Em 1998, o antigo membro do Mars Underground, Robert Zubrin, usou o grupo como inspiração para lançar a Mars Society. Hoje, o grupo possui milhares de membros e organiza conferências anuais da Mars com participantes de alto nível, incluindo Elon Musk.

Chris McKay, que ainda estava trabalhando em seu Ph.D. quando ele co-fundou a Mars Underground, teve uma carreira de astrobiólogo, estudando organismos que vivem em ambientes extremos na Terra para obter informações sobre a vida em Marte. Atualmente, ele é um cientista planetário sênior da NASA, onde está envolvido ativamente no planejamento de futuras missões em Marte – incluindo eventuais viagens humanas. McKay agora defende colocar os humanos de volta na Lua, o que ele e outros acreditam ser um trampolim necessário para Marte. Ele também é campeão de uma missão robótica de retorno de amostras a Marte.
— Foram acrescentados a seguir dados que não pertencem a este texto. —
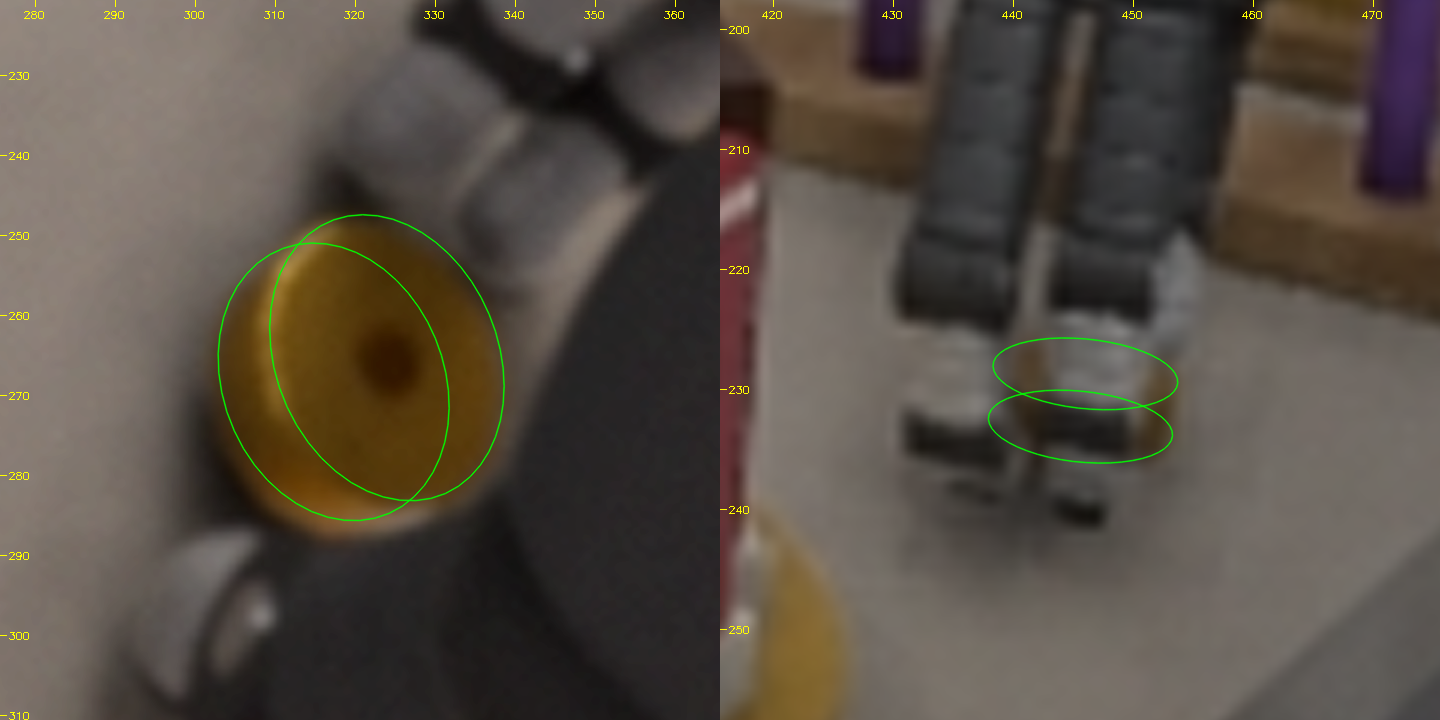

E é exatamente isso que a NASA planeja fazer. Nesse mês de Julho, eles lançarão o rover Mars mais sofisticado já construído, que buscará vidas passadas e coletará amostras de solo marciano. Enquanto isso, a agência espacial contratou uma série de empresas privadas de voos espaciais para o seu programa Artemis, que a NASA espera que devolva os astronautas à Lua em 2024. A partir daí, será para Marte nas décadas seguintes.

Embora os sonhos dos membros do Mars Underground possam ter levado muito mais tempo para se tornar realidade do que esperavam, a cada ano que passa sua ambiciosa visão de ser uma espécie interplanetária está marchando em direção à realidade.